Home Palu

Sitaan BPOM Tembus Rp102 Juta

35
OBAT ILEGAL - Kepala BPOM di Palu, Fauzi Ferdiansyah (tengah), didampingi jajaran dan perwakilan PPNS Polda Sulteng, menunjukkan obat dan kosmetik sitaan kepada awak media, Rabu, 23 September 2020. (Foto: Metrosulawesi/ Michael Simanjuntak)
  • Hasil Penindakan dari Sigi dan Banggai

Palu, Metrosulawesi.id – Berbagai merek obat dan kosmetik kembali disita oleh Balai Pengawas Obat dan Makanan (BPOM) di Palu bersama BPOM Loka Banggai dan PPNS Polda Sulteng. Tak tanggung-tanggung, total nilai sitaan obat dan kosmetik kali ini tembus Rp102 juta lebih.

Kepala BPOM di Palu, Fauzi Ferdiansyah, mengungkapkan obat dan kosmetik yang disita dari wilayah hukum Sigi dan Banggai.

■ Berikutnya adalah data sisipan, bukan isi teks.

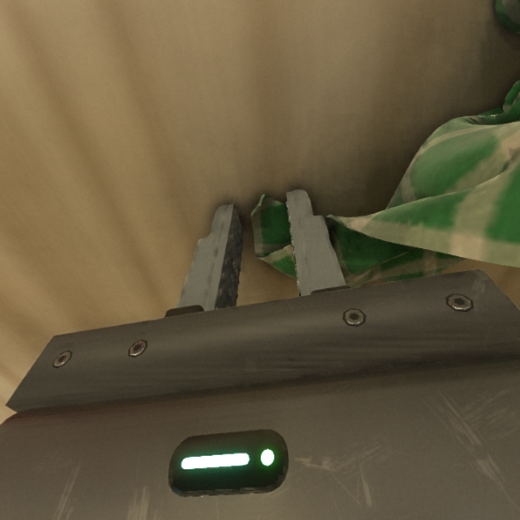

Dari Sigi berada di dua desa tepatnya di Desa Bahagia, Kecamatan Palolo dan Desa Malu, Kecamatan Dolo.

“Ini hasil penindakan pada 17-18 September 2020 di wilayah Sulawesi Tengah,” ungkap Fauzi kepada awak media di Kantornya, Rabu, 23 September 2020.

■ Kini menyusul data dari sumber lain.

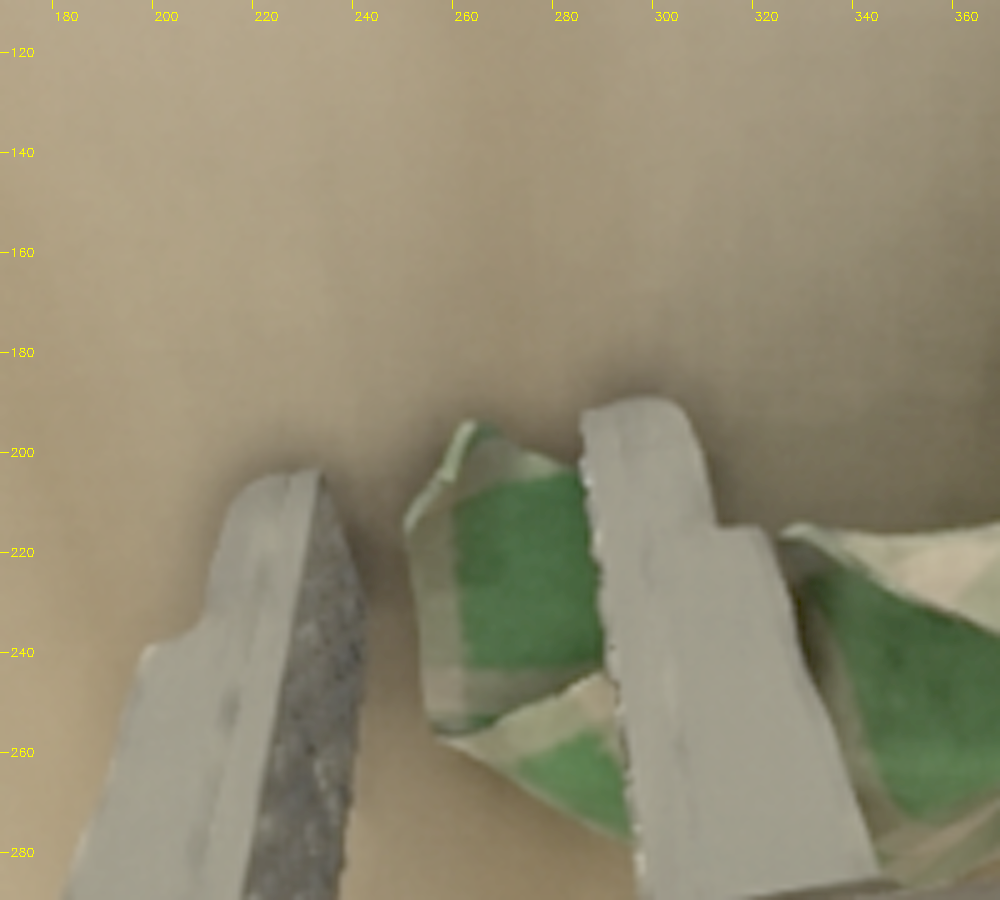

Dia merincikan dari Desa Bahagia Palolo, disita 115 item obat dan kosmetik dengan nilai Rp39 juta lebih. Obat dan kosmetik yang disita karena tidak memiliki izin edar dan sebagian tergolong obat keras yang tak bisa diperjualbelikan secara bebas.

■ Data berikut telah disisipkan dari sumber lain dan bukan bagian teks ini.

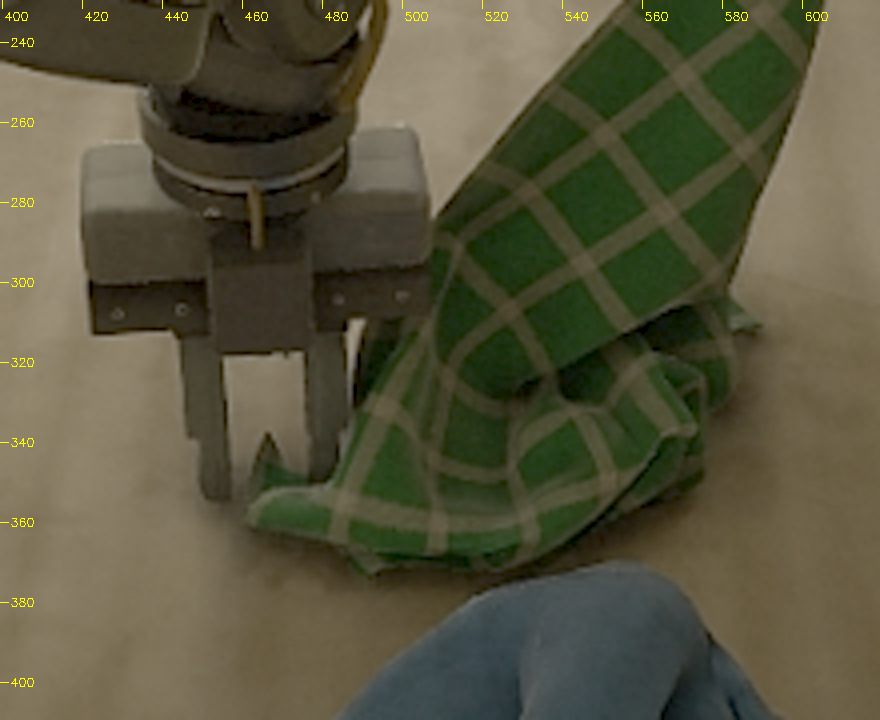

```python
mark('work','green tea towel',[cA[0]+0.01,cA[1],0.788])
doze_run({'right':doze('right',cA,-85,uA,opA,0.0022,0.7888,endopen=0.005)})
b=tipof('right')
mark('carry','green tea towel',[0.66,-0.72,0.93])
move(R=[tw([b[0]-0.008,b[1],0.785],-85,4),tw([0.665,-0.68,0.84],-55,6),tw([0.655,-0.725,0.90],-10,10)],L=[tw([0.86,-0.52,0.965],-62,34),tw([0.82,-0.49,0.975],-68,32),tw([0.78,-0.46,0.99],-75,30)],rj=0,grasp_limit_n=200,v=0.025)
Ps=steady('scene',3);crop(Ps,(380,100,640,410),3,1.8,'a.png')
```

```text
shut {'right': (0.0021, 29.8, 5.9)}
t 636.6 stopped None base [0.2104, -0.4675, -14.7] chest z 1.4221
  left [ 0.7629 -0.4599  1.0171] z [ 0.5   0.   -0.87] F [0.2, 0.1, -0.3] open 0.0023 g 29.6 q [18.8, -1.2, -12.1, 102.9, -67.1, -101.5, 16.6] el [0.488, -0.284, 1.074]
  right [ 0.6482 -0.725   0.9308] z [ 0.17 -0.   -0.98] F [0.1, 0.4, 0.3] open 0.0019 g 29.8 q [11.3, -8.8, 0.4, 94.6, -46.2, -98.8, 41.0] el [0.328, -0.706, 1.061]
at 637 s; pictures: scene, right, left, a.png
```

Dari Desa Malu Dolo, disita 31 item kosmetik dengan jumlah 1.778 pcs senilai Rp42 juta lebih. Sementara dari Banggai, disita 11 item berupa obat tradisional yang tidak memiliki izin edar dengan nilai Rp20 juta lebih.
Dari hasil penyitaan tersebut telah ditetapkan satu tersangka pemilik toko di seputaran Jalan Sam Ratulangi Luwuk Banggai. Sementara untuk tersangka sitaan dari dua desa di Sigi sedang dalam penyidikan oleh BPOM bersama PPNS Polda Sulteng.

“Sedang dalam proses penyidikan, sudah ada yang mau kita tetapkan sebagai tersangka,” ujar Fauzi.

Peredaran obat dan kosmetik tanpa izin edar dikatakan melanggar Pasal 197 dan 198 Undang-Undang Nomor 36 Tahun 2019 Tentang Kesehatan. Fauzi mengatakan meski di tengah pandemi covid saat ini, pihaknya terus akan berkomitmen untuk melindungi masyarakat dari peredaran obat dan makanan ilegal.

BPOM Palu kata dia mengimbau pelaku usaha untuk terus menaati peraturan yang berlaku, khususnya terkait obat dan makanan. Masyarakat juga diharapkan agarlebih proaktif dalam memilih obat dan kosmetik.

“Terutama untuk pembelian secara online ingat selalu Cek Klik yaitu cek kemasan dalam kondisi baik, baca informasi produk pada label, pastikan memiliki izin edar, dan tidak melebihi masa kedaluwarsa,” pungkas Fauzi.